With respect to the qualifications of employees if, for example, an individual must have certain types of experience, educational accomplishments, licenses or certifications as a condition precedent to serving in a particular position, those aspects of a resume or application would in my view be relevant to the performance of the official duties of not only the individual to whom the record pertains, but also the appointing agency or officers. In a related context, when a civil service examination is given, those who pass are identified in "eligible lists" which have long been available to the public. By reviewing an eligible list, the public can determine whether persons employed by government have passed the appropriate examinations and met whatever qualifications that might serve as conditions precedent to employment. In my opinion, to the extent that records contain information pertaining to the requirements that must have been met to hold a position, they should be disclosed. Again, I believe that disclosure of those aspects of documents would result in a permissible rather than an unwarranted invasion of personal privacy. Disclosure represents the only means by which the public can be aware of whether the incumbent of the position has met the requisite criteria for serving in that position.

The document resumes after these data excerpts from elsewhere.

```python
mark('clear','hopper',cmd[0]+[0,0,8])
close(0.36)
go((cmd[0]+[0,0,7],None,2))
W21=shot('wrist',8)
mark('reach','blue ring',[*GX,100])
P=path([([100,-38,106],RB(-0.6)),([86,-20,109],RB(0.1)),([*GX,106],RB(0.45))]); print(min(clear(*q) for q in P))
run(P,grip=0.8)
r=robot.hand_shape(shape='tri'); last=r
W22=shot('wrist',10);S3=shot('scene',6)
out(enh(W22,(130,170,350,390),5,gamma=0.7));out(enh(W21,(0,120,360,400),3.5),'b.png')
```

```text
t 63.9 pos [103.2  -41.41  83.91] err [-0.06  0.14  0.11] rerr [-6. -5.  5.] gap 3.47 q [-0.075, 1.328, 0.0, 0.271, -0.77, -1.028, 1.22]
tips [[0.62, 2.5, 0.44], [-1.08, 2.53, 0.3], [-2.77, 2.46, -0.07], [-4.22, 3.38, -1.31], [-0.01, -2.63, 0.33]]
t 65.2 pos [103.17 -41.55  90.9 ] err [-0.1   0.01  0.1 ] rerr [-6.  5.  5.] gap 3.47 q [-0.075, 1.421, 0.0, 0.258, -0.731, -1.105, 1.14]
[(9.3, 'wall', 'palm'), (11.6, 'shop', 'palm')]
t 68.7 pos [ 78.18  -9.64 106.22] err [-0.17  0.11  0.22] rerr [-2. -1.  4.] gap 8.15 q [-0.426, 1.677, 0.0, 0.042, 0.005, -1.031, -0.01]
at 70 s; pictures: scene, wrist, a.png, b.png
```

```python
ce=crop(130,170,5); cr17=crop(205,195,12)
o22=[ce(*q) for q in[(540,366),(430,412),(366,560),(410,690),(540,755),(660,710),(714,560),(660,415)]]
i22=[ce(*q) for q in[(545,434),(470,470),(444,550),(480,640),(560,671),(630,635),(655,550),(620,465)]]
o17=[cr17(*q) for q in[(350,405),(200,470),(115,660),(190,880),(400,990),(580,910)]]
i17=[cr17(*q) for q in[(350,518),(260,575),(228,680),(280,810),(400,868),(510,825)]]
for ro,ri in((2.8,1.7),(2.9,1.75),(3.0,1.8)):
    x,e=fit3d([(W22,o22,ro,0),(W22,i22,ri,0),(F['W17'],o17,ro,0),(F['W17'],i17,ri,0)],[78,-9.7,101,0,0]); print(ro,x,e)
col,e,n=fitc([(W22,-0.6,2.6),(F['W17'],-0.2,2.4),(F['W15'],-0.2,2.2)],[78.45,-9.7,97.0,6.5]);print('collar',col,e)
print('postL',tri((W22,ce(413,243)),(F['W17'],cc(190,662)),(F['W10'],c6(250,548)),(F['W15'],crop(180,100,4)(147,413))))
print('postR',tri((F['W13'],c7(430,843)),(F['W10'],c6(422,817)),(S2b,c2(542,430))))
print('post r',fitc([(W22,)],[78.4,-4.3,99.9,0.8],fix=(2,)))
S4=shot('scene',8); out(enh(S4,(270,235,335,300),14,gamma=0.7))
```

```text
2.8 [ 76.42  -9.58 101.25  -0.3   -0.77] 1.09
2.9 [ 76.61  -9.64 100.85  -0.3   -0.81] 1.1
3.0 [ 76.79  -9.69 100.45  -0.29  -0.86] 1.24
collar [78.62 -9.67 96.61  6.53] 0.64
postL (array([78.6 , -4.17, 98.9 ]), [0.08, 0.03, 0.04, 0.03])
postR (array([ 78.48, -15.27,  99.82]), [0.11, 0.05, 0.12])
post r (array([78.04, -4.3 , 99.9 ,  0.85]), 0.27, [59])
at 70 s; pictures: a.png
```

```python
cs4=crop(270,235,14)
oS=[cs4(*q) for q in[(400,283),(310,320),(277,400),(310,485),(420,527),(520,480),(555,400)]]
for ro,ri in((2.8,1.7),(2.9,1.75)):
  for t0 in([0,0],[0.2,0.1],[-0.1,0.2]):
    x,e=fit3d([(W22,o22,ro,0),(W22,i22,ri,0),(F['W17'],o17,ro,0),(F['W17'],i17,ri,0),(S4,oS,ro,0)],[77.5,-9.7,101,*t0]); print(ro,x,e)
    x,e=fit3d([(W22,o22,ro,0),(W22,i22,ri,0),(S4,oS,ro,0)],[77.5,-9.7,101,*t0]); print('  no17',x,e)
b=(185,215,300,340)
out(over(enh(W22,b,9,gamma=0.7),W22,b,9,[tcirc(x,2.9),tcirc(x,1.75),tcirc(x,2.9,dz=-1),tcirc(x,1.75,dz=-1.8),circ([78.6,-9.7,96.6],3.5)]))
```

Another area mentioned in the list is performance appraisals. While the contents of appraisals or evaluations may differ, I believe that a typical evaluation contains three components. One involves a description of the duties to be performed by a person holding a particular position, or perhaps a series of criteria reflective of the duties or goals to be achieved by a person holding that position. Insofar as evaluations contain information analogous to that described, I believe that those portions would be available. In terms of privacy, a duties description or statement of goals would clearly be relevant to the performance of the official duties of the incumbent of the position. Further, that kind of information generally relates to the position and would pertain to any person who holds that position. As such, I believe that disclosure would result in a permissible rather than an unwarranted invasion of personal privacy. In terms of §87(2)(g), a duties description or statement of goals would be reflective of the policy of an agency regarding the performance standards inherent in a position and, therefore, in my view, would be available under §87(2)(g)(iii). It might also be considered factual information available under §87(2)(g)(i). The second component involves a reviewer's subjective analysis or opinion of how well or poorly the standards or duties have been carried out or the goals have been achieved. In my opinion, that aspect of an evaluation could be withheld, both as an unwarranted invasion of personal privacy and under §87(2)(g), on the ground that it constitutes an opinion concerning performance. A third possible component is often a final rating, i.e., "good", "excellent", "average", etc. Any such final rating would in my opinion be available, assuming that any appeals have been exhausted, for it would constitute a final agency determination available under §87(2)(g)(iii), particularly if monetary award is based upon a rating. Moreover, a final rating concerning a public employee's performance is relevant to that person's official duties and therefore would not in my view result in an unwarranted invasion of personal privacy if disclosed.

In sum, insofar as records do not fall within the scope of the grounds for denial appearing in the Freedom of Information Law, I believe that must be made available, notwithstanding their characterization or location of their placement.